Robots in Pop Culture

To understand what makes a robot likable, we can examine the beloved robots of fiction. The term ‘robot’ comes from the Czech word ‘robota’ meaning forced labor. The term was coined in the K. Čapek’s 1920 play Rossum’s Universal Robots (R.U.R.). But the imaginative concept of robots originated much earlier with stories of golden statues coming to life, iron men that dispense justice, and mechanical men powered by steam.

Richard Sargent's post of robots in pop culture
Richard Sargent (Hopewell Studios)

Today’s enthusiasts grew up with fictional robots like The Jetsons’ Rosie, Star Wars’ R2-D2, and Disney’s WALL-E. These robots are both functional and personable — the exact makings of a great home robot.

The Emergence of Home Robotics

It’s important to remember that home robotics is an emerging industry. Almost every American household owns at least one smartphone, whereas robots are still a relatively exotic idea. As with any cool new piece of technology, consumers must trust the technology will improve their lives, and find the product is affordable based on its promised functionalities.

Just like The Jetsons’ Rosie, home robots are meant to be joyful and helpful. As this industry emerges, this could mean a variety of things: playing music, controlling appliances, entertaining kids — the sky’s the limit! As households increasingly trust this emerging technology, and as its developers create robots that can increasingly solve real-world problems that make people’s lives easier, home robotics will continue to grow and improve.

Our Vision for Home Robots

At Mayfield Robotics (the company that created Kuri), we make home robots that are joyful, useful, and inspiring. Kuri’s crew was founded in 2015 by Kaijen Hsiao (CTO), Sarah Osentoski (COO), and Mike Beebe (CEO).

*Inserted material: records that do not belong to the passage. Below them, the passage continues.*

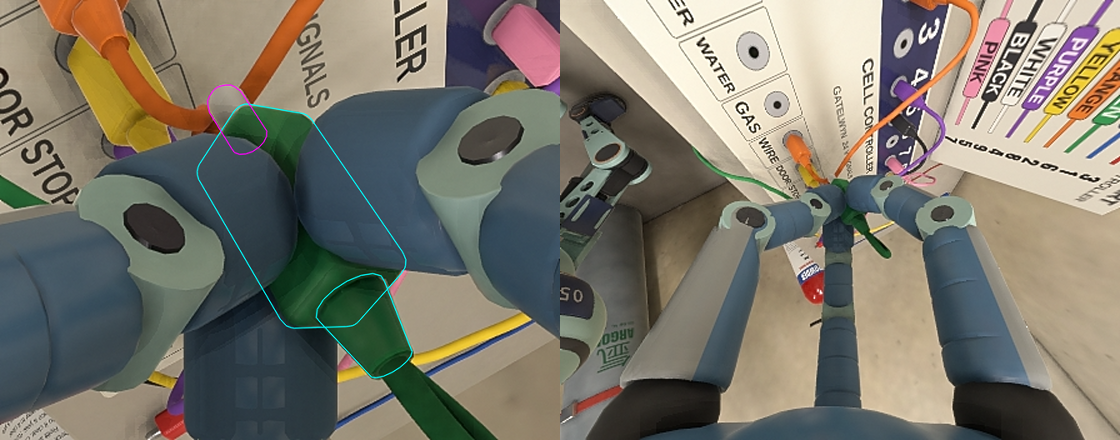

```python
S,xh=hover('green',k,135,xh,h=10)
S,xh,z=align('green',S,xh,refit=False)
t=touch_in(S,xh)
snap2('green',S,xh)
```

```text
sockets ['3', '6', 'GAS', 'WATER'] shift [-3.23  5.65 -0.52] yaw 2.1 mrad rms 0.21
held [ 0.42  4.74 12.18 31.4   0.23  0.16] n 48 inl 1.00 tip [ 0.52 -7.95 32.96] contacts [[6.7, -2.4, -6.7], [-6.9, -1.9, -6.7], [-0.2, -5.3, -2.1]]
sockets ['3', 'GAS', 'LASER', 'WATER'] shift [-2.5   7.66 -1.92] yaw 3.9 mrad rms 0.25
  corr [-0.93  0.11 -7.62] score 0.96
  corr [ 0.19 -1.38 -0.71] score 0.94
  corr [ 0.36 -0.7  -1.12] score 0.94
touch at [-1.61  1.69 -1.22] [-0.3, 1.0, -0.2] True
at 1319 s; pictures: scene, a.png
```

Kuri home robot prototypes
Kuri prototypes

From the start, nobody knew what robotics in the home would be. Would home robots be for utility, entertainment, or a bit of both? Our team set out to answer this question under the guiding principle that home robotics should elicit a sense of magic and wonder. As our CEO put it, “When you see something that you thought was just science fiction actually work in your home, and become a part of your daily life, you start to think that anything’s possible. That’s why we do what we do.”

Home Robots of the Future

When Thomas Edison invented the lightbulb, he probably never fathomed his technology being so widespread that astronauts would be able to see lights on Earth from space. Similarly, home robotics is still in its early infancy, so nobody can predict how big of a part of our lives robots will become. Home robots that cook your meals and fold your laundry might be on the horizon, with Kuri being only the beginning.

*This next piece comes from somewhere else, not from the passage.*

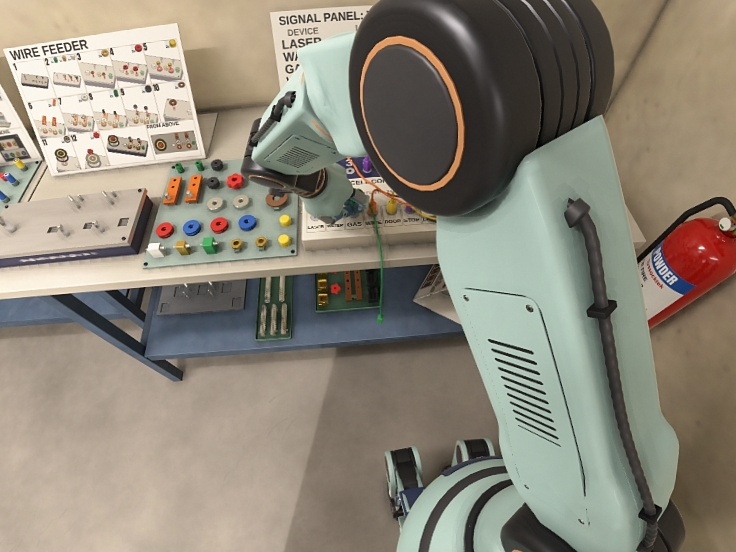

That being said, our team doesn’t see home robots taking over the world. Every roboticist is familiar with the science fiction author, Isaac Asimov’s, Three Laws of Robotics:

    1. A robot may not injure a human being or, through inaction, allow a human being to come to harm.
    2. A robot must obey orders given it by human beings except where such orders would conflict with the First Law.
    3. A robot must protect its own existence as long as such protection does not conflict with the First or Second Law.

We believe home robots are here to add unique personalities to our home -— whether it be for entertainment, utility, or a little bit of both. As the science, technology, and connectivity continue to improve, every generation of robots will be smarter than the last. We believe home robots are one step toward that more intelligent, helpful (and maybe even joyful) future.

Sketch of Kuri with a friend
Sketch by Michael Voigt


  1. Is it possible that Kuri is “too cute?”

    People have pets. Some people are cat people and some are dog people. Some dog families adopt toy poodles and some adopt Labrador Retrievers.

    We have both in our home, for example. Little girls love the toy poodle. Everyone else loves the Lab.

    IMHO, the R2D2-like chirps amplify the cute affect. Google Home, Echo, even Siri actually speak. I’m wondering why you chose not to have Kuri speak.

    Anyway,… I love the concept. This incarnation of the product is too cute for my taste, but best of luck to you!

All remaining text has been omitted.